QBI Deduction for Rental Real Estate – Opportunity Knocks, but Tread Carefully

The Tax Cuts & Jobs Act offered businesses the most significant tax cuts in a generation.  C corporations saw their maximum Federal tax rate cut almost in half from 39% to 21%. Partnerships, S corporations and sole proprietorships also received significant tax relief in the form of a 20% tax deduction for Qualified Business Income.  When the law passed, many of us had one question – does the IRS consider rental real estate a business that qualifies for the QBI deduction?

We have received some guidance, but more is needed.  The IRS provided a “safe harbor” whereby owners of rental real estate can qualify for a tax deduction of up to 20% of their net profit from rental real estate activities.  The article is meant to give an overview of the pathway to this deduction.

For the purpose of claiming the QBI deduction, a rental real estate enterprise will be treated as a trade or business if the following requirements are satisfied during the taxable year:

  • Separate financial books and records are maintained to reflect income and expenses for each rental real estate enterprise.
  • 250 hours of rental services required. For taxable years beginning prior to 1/1/2023, 250 or more hours of rental services are performed per year with respect to the rental real estate enterprise.  For taxable years beginning after 12/31/2022, the 250 hour requirement needs to be met in any three of five consecutive taxable years that end with the filing year.
  • Document rental services performed. The landlord must maintain contemporaneous records, including time reports, logs or similar information documenting the hours of all services performed, the dates the services were provided and a description of the type of service and who performed the service. These services include advertising or renting the property; negotiating a lease agreement; verifying tenant information; rent collection; repairs and maintenance of the property; purchase of supplies; and supervision of employees, agents, and employees.
  • Consider other workers on the property. The 250 hour requirement can be met by the landlord or by the landlord’s employees, agents or independent contractors. This would seem to indicate that the work of a painter that is painting the property would count toward the 250 hour requirement.  The only issue would be how to determine the number of hours the painter worked on the job, the gardener spent mowing the lawn or the plumber spent fixing the leaky faucet.
  • Election statement required. An annual election statement must be included with the landlord’s tax return to claim the QBI deduction under the safe harbor described above.

Activities such as driving to and from the property, or investor-type activities such as arranging financing, or reviewing financial data do not count toward the 250 hour safe harbor.  Real estate rented under a triple net lease is not eligible for the safe harbor, nor is property that is used partly as a residence whose deductions are limited under Section 280A.  For example, a condo in Mammoth that is used 180 days by the owner and rented out for 100 days would not qualify for the deduction. 

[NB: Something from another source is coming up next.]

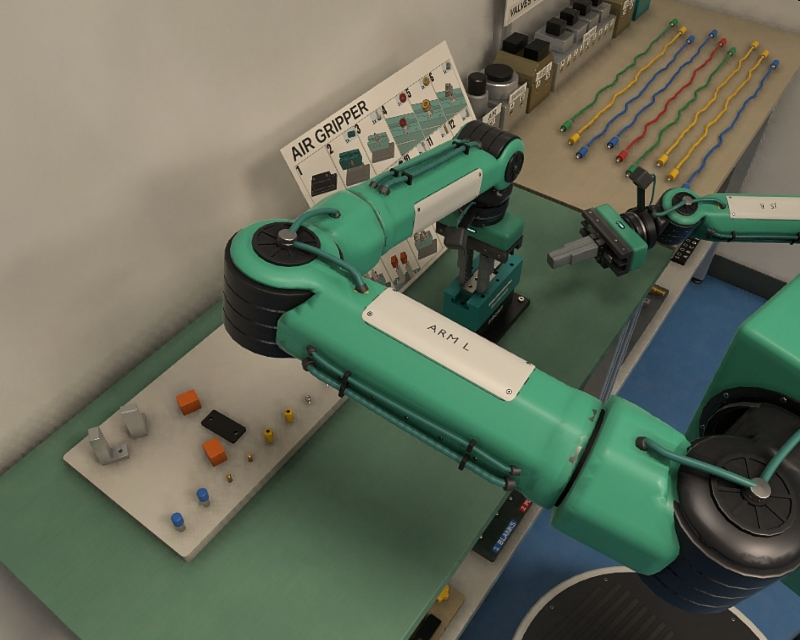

What if you can’t meet the 250 hour requirement for your rental property? There are other ways that landlords can qualify for the QBI deduction.  For example, a taxpayer can elect to aggregate two or more properties for the purpose of meeting the 250 hour test.  In order to aggregate properties, the landlord must own 50% or more of each property for the majority of the tax year, and must own all aggregated properties on the last day of the tax year. The properties must be similar in nature such that they would be customarily offered together. For example, residential and commercial real estate could not be included in the same group.  Also, there must be centralized business elements that oversee or provide services to the aggregated properties.

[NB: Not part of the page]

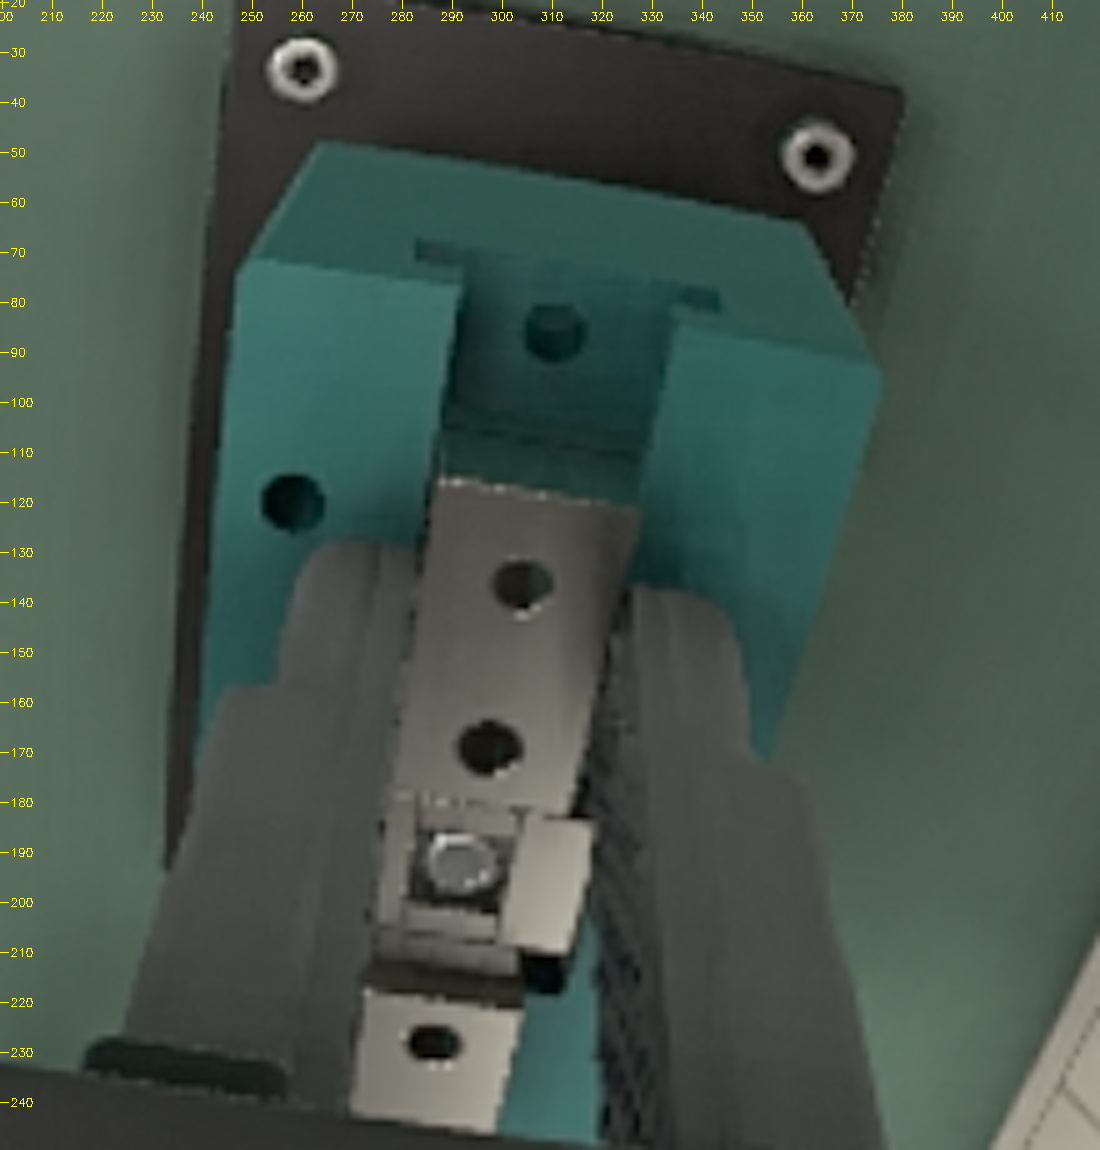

It is also possible for a business owner who uses a separate entity (e.g. an LLC) to lease real property to their business to aggregate the business and the rental property for the purpose of meeting the 250 hour requirement and claiming the QBI deduction.

Lastly, a rental real estate enterprise may qualify for the QBI deduction based on “facts and circumstances.” That means, in the IRS’ view, that all facts would lead a reasonable person to conclude that the property or properties are clearly a business worthy of the deduction.

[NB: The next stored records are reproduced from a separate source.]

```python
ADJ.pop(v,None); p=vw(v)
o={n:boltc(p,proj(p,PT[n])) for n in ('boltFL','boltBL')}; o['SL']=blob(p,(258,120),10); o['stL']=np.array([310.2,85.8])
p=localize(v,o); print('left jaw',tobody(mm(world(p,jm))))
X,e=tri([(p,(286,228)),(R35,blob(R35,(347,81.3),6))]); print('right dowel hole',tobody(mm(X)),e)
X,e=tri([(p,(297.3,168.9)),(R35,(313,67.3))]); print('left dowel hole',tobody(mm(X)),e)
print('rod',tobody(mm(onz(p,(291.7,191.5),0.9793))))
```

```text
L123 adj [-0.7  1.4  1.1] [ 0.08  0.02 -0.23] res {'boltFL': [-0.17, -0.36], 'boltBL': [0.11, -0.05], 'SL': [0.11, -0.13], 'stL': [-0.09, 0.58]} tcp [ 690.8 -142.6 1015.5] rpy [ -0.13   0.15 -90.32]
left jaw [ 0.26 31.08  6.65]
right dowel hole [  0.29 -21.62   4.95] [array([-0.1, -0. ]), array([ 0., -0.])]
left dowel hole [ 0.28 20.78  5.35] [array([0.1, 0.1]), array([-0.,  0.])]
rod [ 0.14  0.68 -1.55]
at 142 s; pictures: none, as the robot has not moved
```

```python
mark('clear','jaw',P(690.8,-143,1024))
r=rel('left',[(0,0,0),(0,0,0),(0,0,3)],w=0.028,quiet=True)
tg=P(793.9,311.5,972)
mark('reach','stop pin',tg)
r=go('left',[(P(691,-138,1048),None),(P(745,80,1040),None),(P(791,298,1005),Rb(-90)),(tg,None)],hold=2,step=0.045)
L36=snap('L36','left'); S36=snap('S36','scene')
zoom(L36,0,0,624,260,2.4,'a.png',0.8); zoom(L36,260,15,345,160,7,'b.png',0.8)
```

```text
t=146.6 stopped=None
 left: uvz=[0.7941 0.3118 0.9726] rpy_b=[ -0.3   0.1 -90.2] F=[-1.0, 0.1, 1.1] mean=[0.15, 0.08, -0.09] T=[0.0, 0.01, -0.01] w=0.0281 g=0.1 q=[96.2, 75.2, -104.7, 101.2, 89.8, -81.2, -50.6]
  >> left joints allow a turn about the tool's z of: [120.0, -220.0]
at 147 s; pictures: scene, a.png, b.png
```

Once an individual chooses to aggregate two or more trades or businesses, the individual must consistently report the aggregated properties in all subsequent tax years.  Aggregation does not always benefit a taxpayer, so it is important to “run the numbers” to determine whether it is right for you.  Also, the QBI deduction can be limited based income or other factors.

This is a summary of the safe harbor and aggregation rules for rental real estate.  They are obviously complex, so we advise clients to take a careful look at them before proceeding.

Does it sound complicated?  It is, and we probably need a more guidance from the IRS to determine where to draw the lines.  So tread carefully, but be aware of this wonderful tax planning opportunity for landlords.